First Nation and British Columbia to share gold mine tax revenue
The government of the Canadian province of British Columbia and the Nisga’a Nation signed an agreement today that ensures that the latter receives a share of the mineral tax revenue collected from the Brucejack Gold Mine.
The project, owned and operated by Pretium Resources (NYSE:PVG), is an underground mine that has been operational since April 2017. It is located 65 kilometres north of the town of Stewart on a land package of more than 122,000 hectares. Back in March, the mine reached record production of 32,910 ounces, while overall output for the first quarter of 2018 was 75,689 ounces.

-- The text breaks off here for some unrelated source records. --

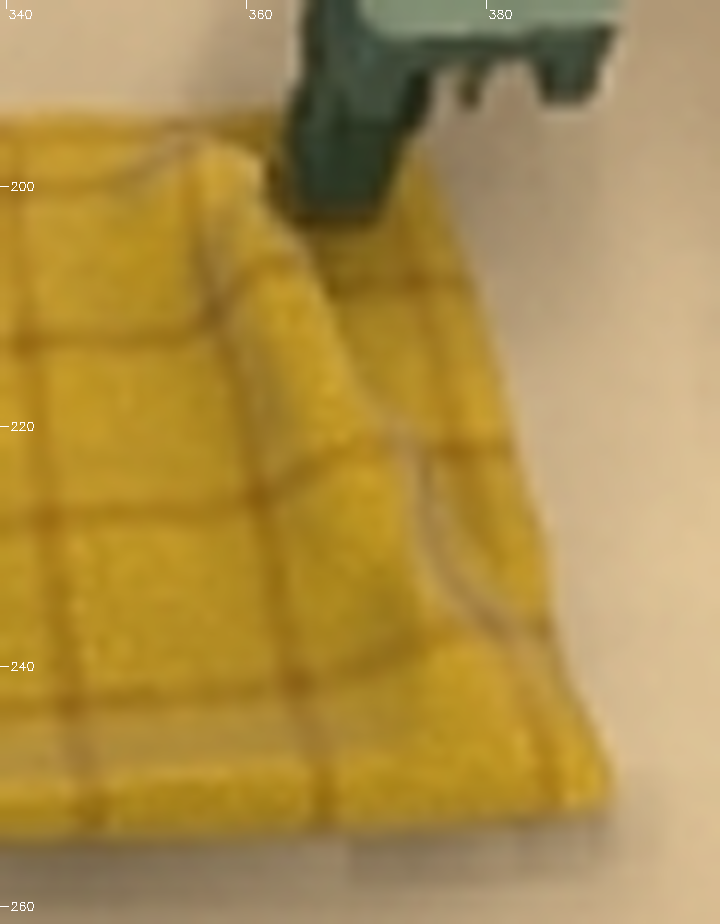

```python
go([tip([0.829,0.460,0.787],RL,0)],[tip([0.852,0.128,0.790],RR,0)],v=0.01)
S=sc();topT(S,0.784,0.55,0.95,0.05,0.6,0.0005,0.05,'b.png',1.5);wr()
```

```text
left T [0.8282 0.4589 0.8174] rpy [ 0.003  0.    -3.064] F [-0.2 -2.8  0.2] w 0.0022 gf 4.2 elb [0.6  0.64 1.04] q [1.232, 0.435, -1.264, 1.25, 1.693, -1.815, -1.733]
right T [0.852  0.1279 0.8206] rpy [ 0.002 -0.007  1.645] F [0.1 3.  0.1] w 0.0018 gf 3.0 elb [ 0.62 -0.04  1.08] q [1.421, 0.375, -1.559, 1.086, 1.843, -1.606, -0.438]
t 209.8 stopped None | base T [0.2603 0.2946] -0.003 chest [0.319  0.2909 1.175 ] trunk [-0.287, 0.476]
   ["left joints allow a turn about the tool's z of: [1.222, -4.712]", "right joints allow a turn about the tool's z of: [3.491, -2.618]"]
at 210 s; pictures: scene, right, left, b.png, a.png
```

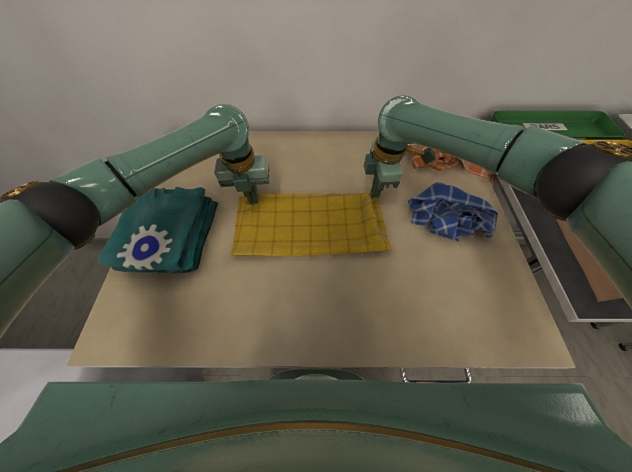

Based on these results, the B.C. government believes that the revenue-sharing agreement has the potential to generate more than $8 million annually for the Nisga’a Nation.
The Indigenous group has also in place a cooperation and benefits agreement with Pretium. The deal, which dates back to 2015, sets the rules for collaboration in issues regarding permitting processes. It also states that the Nisga’a Nation should receive financial and other benefits as project milestones are reached.

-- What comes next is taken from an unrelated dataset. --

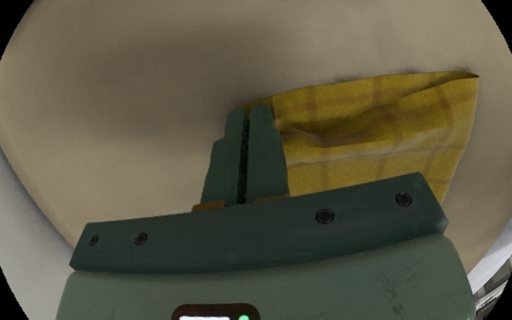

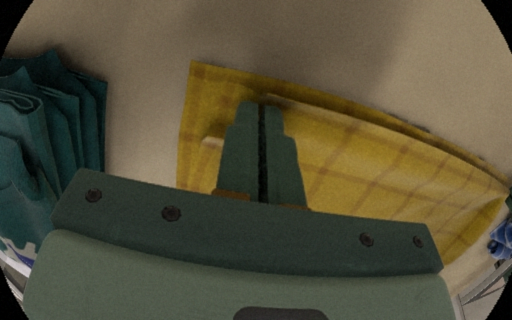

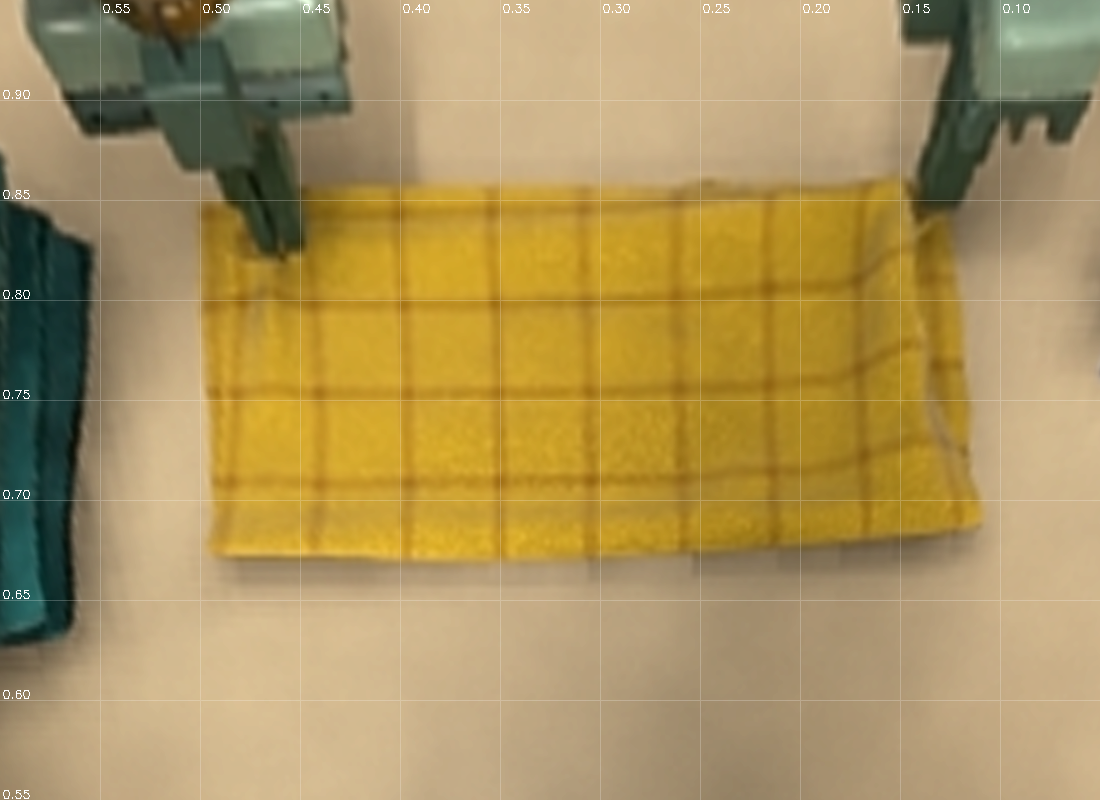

Within the terms of that initial agreement, the Vancouver-based miner also committed to providing education and training for Nisga’a citizens, setting employment targets and ensuring Nisga’a businesses have access to contracting opportunities.
“Bringing prosperity and self-reliance to the Nisga’a Nation is the first priority of Nisga’a Lisims Government,” said Eva Clayton, President of Nisga’a Lisims Government, in a media statement. “We have developed a strong working relationship with Pretium Resources Inc., and look forward to our continued collaboration on the Brucejack Gold Mine. On this historic day, the 18th anniversary of the effective date of the Nisga’a Final Agreement, we are pleased to once again affirm the Nisga’a Nation’s government-to-government relationship with British Columbia,” she added.
In the same press release, Scott Fraser, B.C. Minister of Indigenous Relations and Reconciliation, said that the agreement is a proof of his office’s commitment to a new government-to-government relationship with First Nations that, in his view, should be based on the recognition of rights, including the right to share the wealth from natural resource projects in the province.